When comparing same metal electro-etching to acid etch in 1883 Richard S. Chattock noted, “Electro-etching has the advantage of being free from the exhalation of any deleterious gas.”
The advantages for same metal electrolysis have been identified as
No toxic gasses are produced; this eliminates the need for expensive ventilation systems.
The system is self-sustaining so the electrolyte only requires topping up because of evaporation.
The stability of the system means that biting times can estimate accurately unlike acid, ferric chloride, saline sulphate or Bordeaux etch which tire over time requiring etch times to be adjusted for an ever weakening mordant.
Produces a better-drawn line than other mordants.
The problems that relate to the disposal of toxic chemicals are almost eliminated, because as long as the electrolyte is filtered occasionally, it will have an infinite life, Semenoff (1998).
Taking Keith Howards (1993) point that the vitality of etching is reliant on giving young people the opportunity to learn the art. From the literature and the research carried out so far it is clear that same metal and same metal salt etching is safe, effective, economical and can be used in a classroom situation.
Research Plan for next year
These objectives are based on the researchers learning from the previous research and were identified in a critical review of literature and research so far.
The overall aim is to explore and further develop the potential of electro-etching and electrolysis as an artistic medium.
The project objectives:
Build a community of practice:
It is envisaged that the centre will develop into a community of practice for electro-etching with members sharing information, experiences and learning together.

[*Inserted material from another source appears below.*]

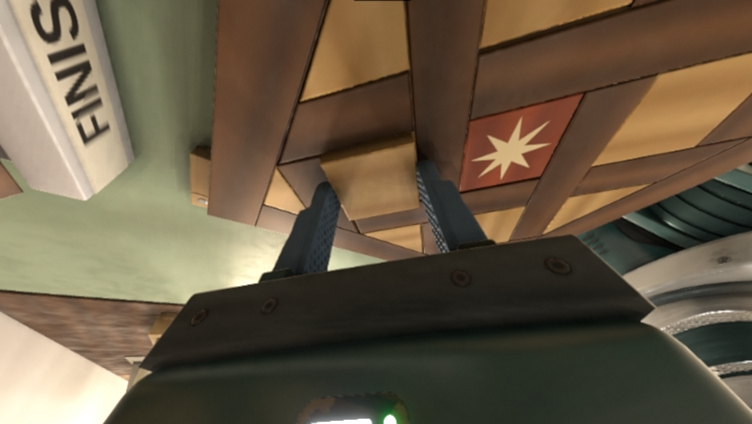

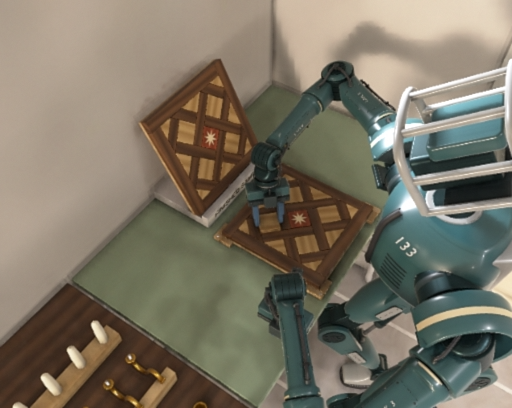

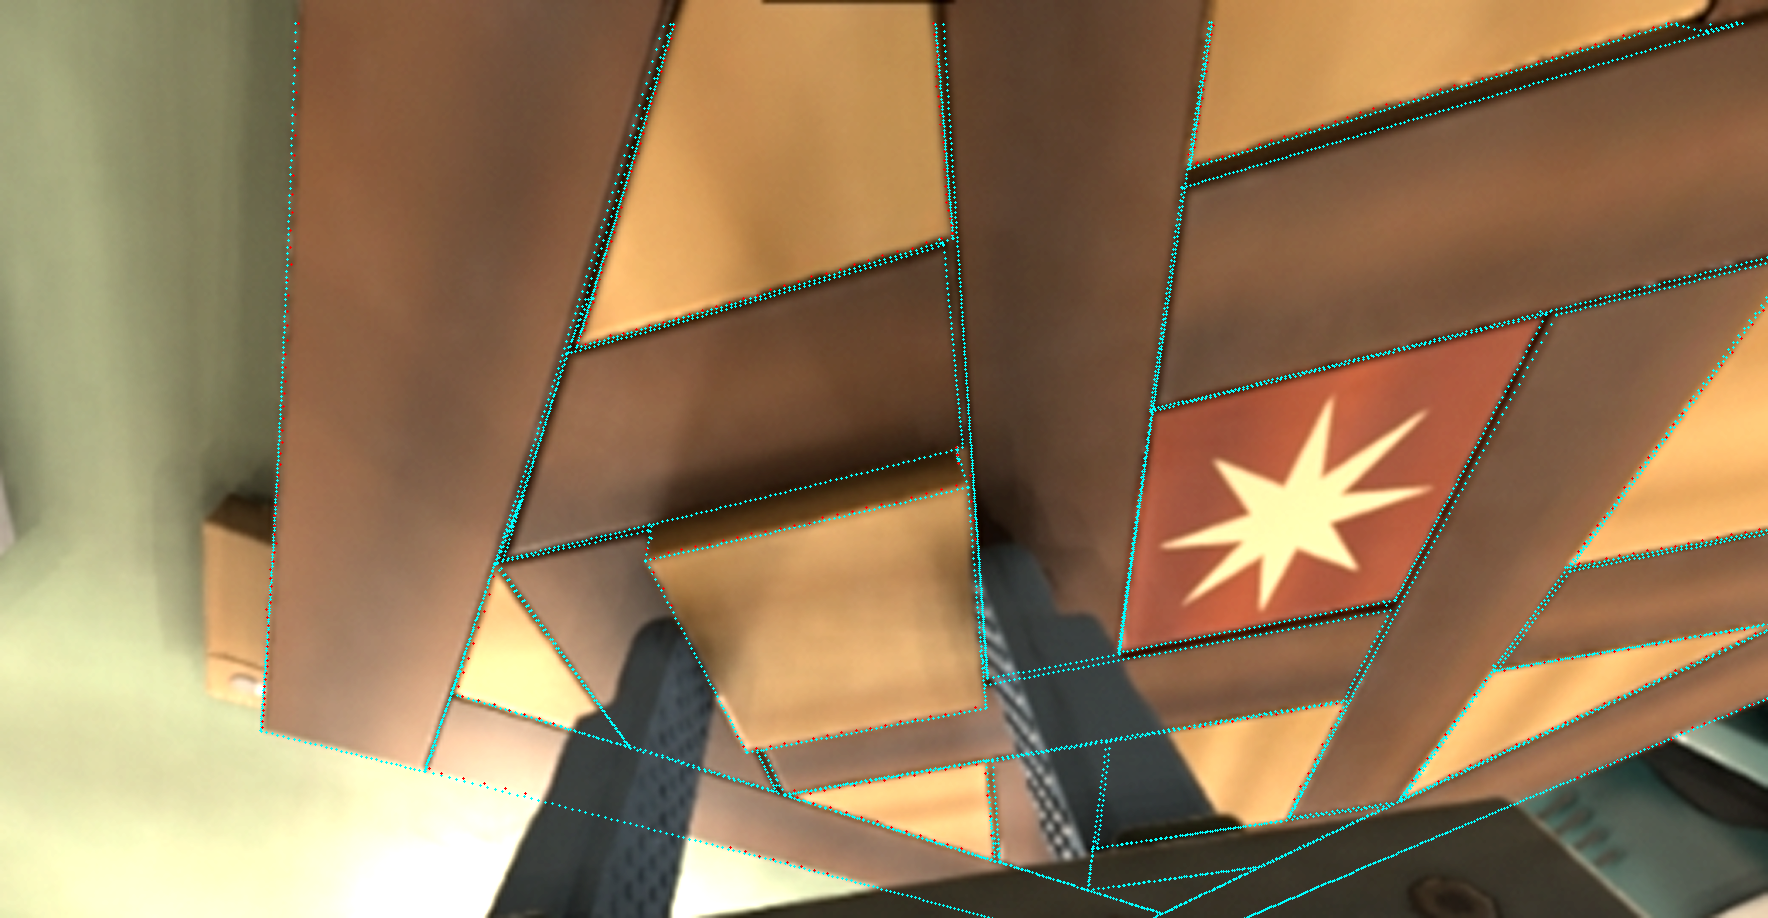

Easy to access electro-etching units, along with workshops for members, technical support and studio time at the Regional Print Centre in Wrexham should facilitate this.
This provision has the potential to provide a showcase and focus for the development of electro-etching in the U.K.
Collect analyse, interpret into lay language the currently dispersed literature on electro-etching and electrotype:
As identified in the literature review there is a need to gather together the dispersed scientific and technical information on electrolysis and put it into a form and language that will make it understandable and useful for artists. There is a clear need to demystify the electrolytic process and make it accessible. The purpose is to provide a comprehensive source of information for electro-etching.
Continue research into the electro etching of aluminium:
Produce a portfolio of work that explores the unique mark making potential of electro-etch, focusing particularly on the etching of aluminium.
The researcher intends to develop a portfolio of work over the next twelve months that explores the techniques and the mark making potential of electro-etching and electrotyping.
Continue research into the art, practice and science of electro etching and electrotyping.